Financial independence is the status of having sufficient income to meet one’s needs without being dependent on others. While savings and good investment habits are crucial to maximising one’s finances, there are external factors that limit a woman from attaining financial independence.
If Nigeria is to reach its economic potential, women must be empowered and actively involved in development processes. In this article, we’re sharing seven ways to help Nigerian women become financially independent so they can fulfil and maximise their life goals.
1.Challenge gender stereotypes in childhood: Gender awareness should begin in early childhood education and continue through life. It’s essential to change people’s mindset about roles that are “traditionally” for women such as “unpaid care” to create a more tolerant and fair society.
2. Businesses should adopt inclusive hiring processes: We need to raise awareness in our workplaces about women’s potentials.

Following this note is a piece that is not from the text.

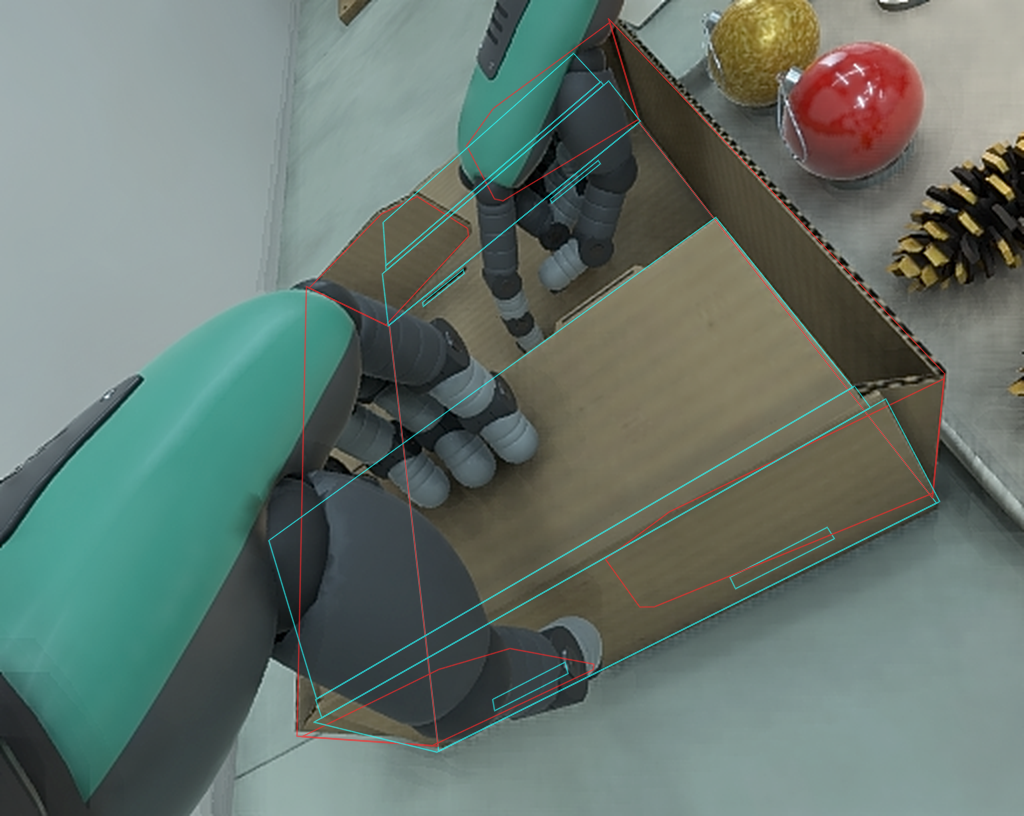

This includes women in the informal sector who are often forgotten in development propositions. Employers should look beyond a CV and focus on the skills both men and women have. This will encourage more inclusive hiring practices.
3. Grant women access to capital: According to a PWC survey in 2020, women in Nigeria hold 41% of micro-enterprises. This translates to over 23 million women working in this sector making Nigeria one of the countries with the highest number of female entrepreneurs in the world.
In spite of the key role women play in the economy, they still have a hard time accessing capital than their male counterparts. Capital here refers to financial resources, training, assets (such as land rights, collaterals), technology, and networks.
Research has revealed the complexities in loan arrangements, lack of collaterals and the fact that women are not viewed as high-interest groups by traditional financial institutions have festered the gender financing gap in business. We need to change our perception that women are not adequately equipped to manage businesses. We should also adopt a holistic approach to supporting women-owned businesses.
For example, providing cash to women is insufficient; additional training is required so that they can effectively utilize these resources. HerVest, Nigeria’s first female-focused inclusive digital platform, adopts this holistic approach in addressing the inefficiencies in the Nigerian agricultural value chain. Through its gender lens strategy, HerVest provides female farmers in Northern and Southern Nigeria with credit facilities, training and markets to improve their livelihoods.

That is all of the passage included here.